Читать книгу Тёмные сказания. Касание Бездны - Йан Локи - Страница 11
Глава *********
ОглавлениеОна слушала шёпот листьев в лесу. Они переговаривались изумрудным шелестом. «Грядёт горе… грядут ужасы… грядёт тьма», – вещали друг другу деревья, кивая своими неохватными кронами. Так деревенские сплетницы или уважаемые мужи в королевском совете кивают друг другу, общаясь между собой.
Элисса широко открыла глаза. Она не могла понять: то ли ей приснился этот зелёный шёпот, то ли она в действительности его слышала. Деревья ведут свой вечный разговор, перешёптываясь листвой и поскрипывая ветвями. Их корни уходят глубоко в саму историю мироздания, а кроны слышат все вести, разносимые ветром. Поэтому они всегда знают правду и никогда не лгут. К деревьям стоит прислушиваться.
Бессчётные миллионы опавших листьев, на которых написана вся история мира, подтвердили бы это, если бы вы умели читать на языке самой природы. И если бы эти маленькие странички были более долговечны. Вот и сказание о последнем лете подошло к концу. С севера дуют холодные ветры. И люди переговариваются о том, что там, на краю мира, с Белых скал спустился первый снег.
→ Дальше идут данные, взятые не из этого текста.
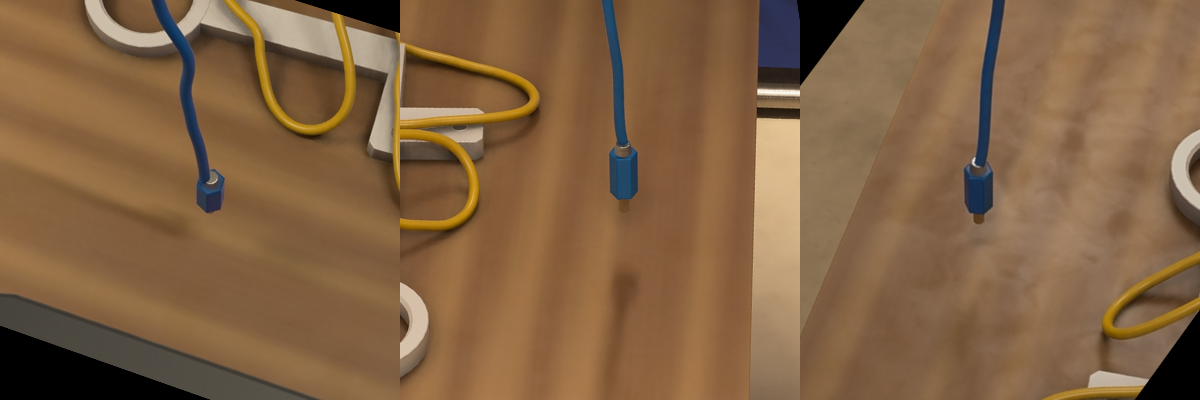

Того и гляди, не сегодня, так завтра деревья сбросят своё летнее одеяние и наступит зима. Элисса никогда не видела зимы. Только слышала о ней по рассказам старших людей. В последний раз зима являлась из-за Белых скал ещё до Чёрного часа. И тогда Серафимы Аллентиэля Ильгд’эльмерии, последнего Звёздного Короля, прогнали холод, вернув миру тепло и благоденствие. Но длилось это недолго.
Как то оно теперь будет, когда нет ни Серафимов, ни Звёздных Королей? Исшахурр, Лесная царевна, заверила лесную нечисть, что бояться нечего. Благословенная пуща уже переживала не одну зиму, пережила Великое Пришествие и последовавшее за ним испепеление, пережила самих Звёздных Королей, которые его устроили, выживет и сейчас.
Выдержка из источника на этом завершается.